Евгений Руднев
Ход конем
Повести
Капитан Рябинин
Повесть
1
Это был обычный день на контрольно-пропускном пункте. Туристов было много, пограничники и таможенники работали с полной нагрузкой.
Медленно подруливали к красно-зеленому полосатому шлагбауму машины с иностранными номерными знаками. Серые «Фольксвагены», черные «Форд-консулы-2000», синие «Рено», желтые «Крейслеры», высокие красные «Икарусы»...

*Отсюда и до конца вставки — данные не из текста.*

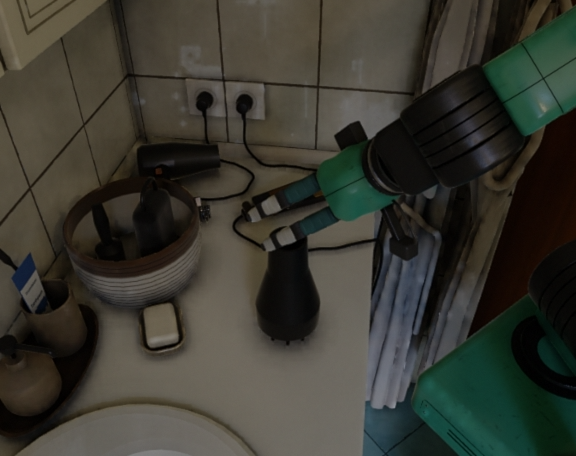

Распахивались дверцы, туристы не спеша, разминая затекшие от долгого сидения ноги, выходили из машин. Любезно показывали пограничникам паспорта.
Немецкая речь, английская, французская... Приглашение в таможенный зал. Обычные формальности.
— Есть ли в машине предметы, утаенные от досмотра таможни?
— Нон... Нон, месье!
Старший инспектор таможни Василий Иванович Елизаров попросил владельца «Рено» отойти от машины — он должен осмотреть ее.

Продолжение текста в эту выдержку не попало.